A Systematic North-South asymmetry in the Steady-state Climate of rapidly-rotating Oblique Water Worlds

TL;DR

This study uses ExoSPEEDY, a general circulation model of intermediate complexity, to simulate the steady-state climates of aqua-planets across a range of masses, obliquities, and rotation rates. The results show that obliquity and rotation strongly control seasonal variability and, at high obliquity, drive a robust north–south polar temperature asymmetry that intensifies with faster rotation and remains largely mass-independent. These hemispheric temperature and cloud-pattern asymmetries persist across atmospheric pressures (1013–30 mbar) and provide a potential observational handle on obliquity and rotation for exoplanets, with implications for habitability assessments of ocean worlds such as K2-18b and TOI-1452b. The work also discusses bifurcation and multi-equilibrium dynamics in planetary atmospheres, and situates Uranus as a Solar System analogue to motivate and contextualize the exoplanet results, while noting current modeling limitations and directions for future improvements.

Abstract

Planetary obliquity (axial tilt) plays an important role in regulating the climate evolution and habitability of water-covered planets. Despite the suspicion of large obliquities in several exoplanetary systems, this phenomenon remains hard to observe directly. We aimed to study the effect of mass, obliquity, and rotation on the steady state climate of water-covered planets. We simulated the climate evolution of such planets with varying obliquities, rotational speed, and mass using a general circulation model (GCM) of intermediate complexity, assuming aqua-planet configurations. High obliquity supports an asymmetry between the equilibrium climatological conditions in the northern and southern hemispheres. The polar temperature ratio deviates further from unity with increasing obliquity and rotation rate. Cloud coverage patterns also shift with obliquity, displaying distinct latitudinal bands and increased cloudiness in the warmer hemisphere. The climate of habitable-zone aqua-planets turns out to be sensitive to changes in obliquity and rotation rate, but are independent of planet mass. Our results highlight the importance of considering these factors when assessing the surface conditions of exoplanets.

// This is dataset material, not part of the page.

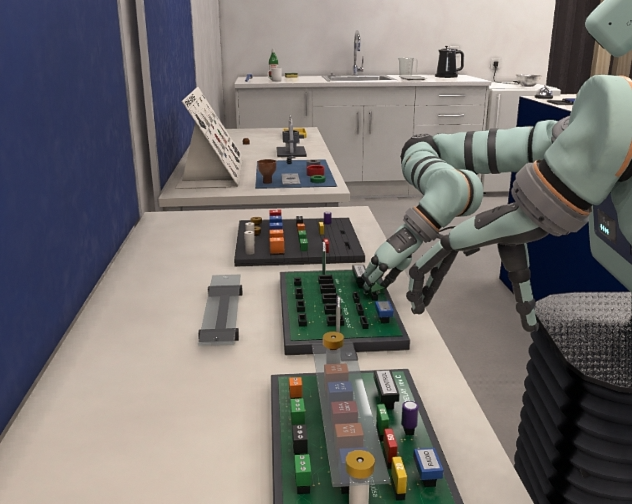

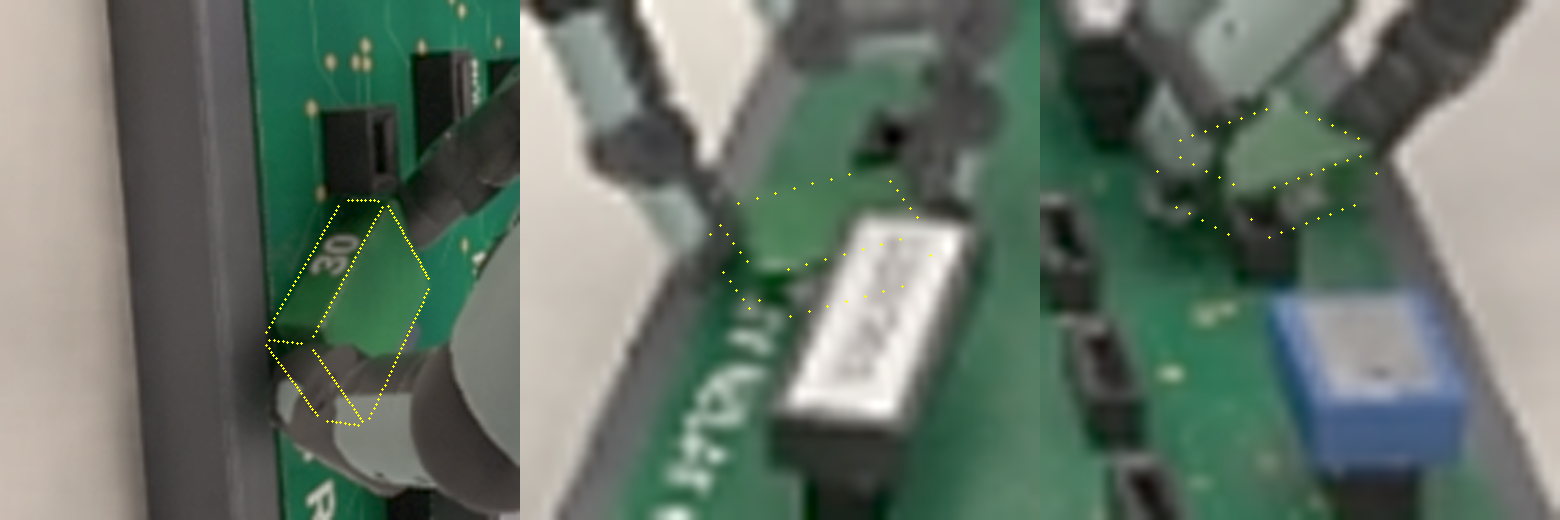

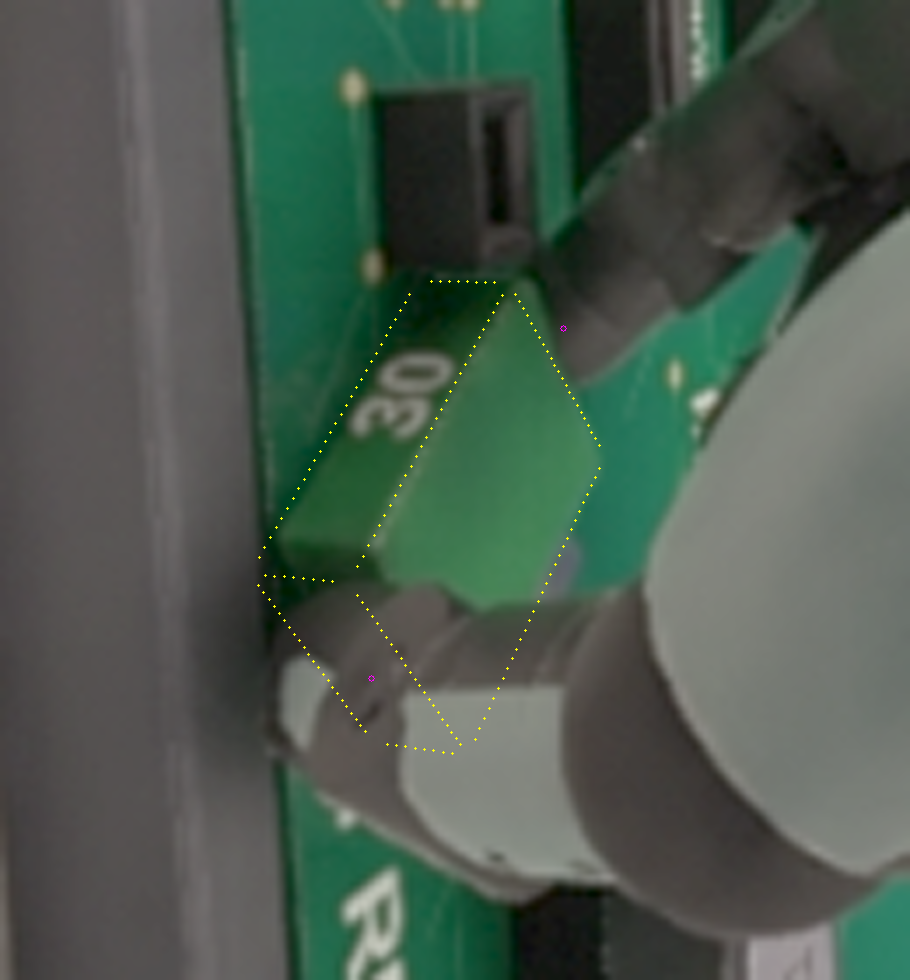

As a consequence, surface condition asymmetries in water-world exo-planets can be used to infer the planet's obliquity and rotation rate.

Figures (9)

• Figure 1: Zonal-average pressure-latitude for the climate of water-Earth with 23.4$^\circ$ obliquity. Latitude 0$^\circ$ is at the equator with positive values for the Northern Hemisphere. These are the time-average results from the last three years of the model simulation. Left panel: Color-map gives the average temperature, overplotted with zonal wind velocity contour lines (m s$^{-1}$). Dashed lines indicates easterlies whereas solid lines represents westerlies. Right panel: Color-map of the relative humidity.
• Figure 2: Mass and radius for a number of potentially habitable ocean worlds. The bullet points show identified ocean worlds: listed from bottom to top: HD 11505b, WASP 35, TOI 157, TOI 1452b, KELT 10b, HD 80883b, HD 221585b, HIP 67537b, K2-18b, Kepler 1980b, HD 50499b, Kepler 1766b, HD 50499c. The green curve gives the mass-radius relation for planets with a water content of $\ {\hbox{$\buildrel>\over\sim$}}\ 30$ % (by mass) from 2024AA...686A.296M. The arrows (and black crosses [right-most one is white]) give the simulation atmosphere models.
• Figure 3: Time evolution of the global average sea-level temperature for K2-18b over 180 months. Each frame represents a specific value of obliquity. Line colors represent different values of $\alpha$. The effect of its orbital eccentricity (of only $e=0.09$) is noticeable as the 12-month periodic variations in temperature.
• Figure 4: Global average values of the sea-level temperature (left panel), deep cloud coverage (middle), and specific humidity (right) as a function of obliquity and $\alpha$. Each panel has several curves for each value of $\alpha$; the legend is in the left-most panel.
• Figure 5: Latitudinal profiles of sea-level temperature for different values of the obliquity and $\alpha$. Each panel represents a specific obliquity and the curves are colored according to $\alpha$ using the same color scheme for each panel. The legend is presented along the bottom of the figure. Negative latitudes are in the Southern hemisphere and positive values represents the Northern hemisphere; the equator is at 0$^{\circ}$. The presented data gives the time average of the last two orbital periods in the calculation of the planet's atmosphere.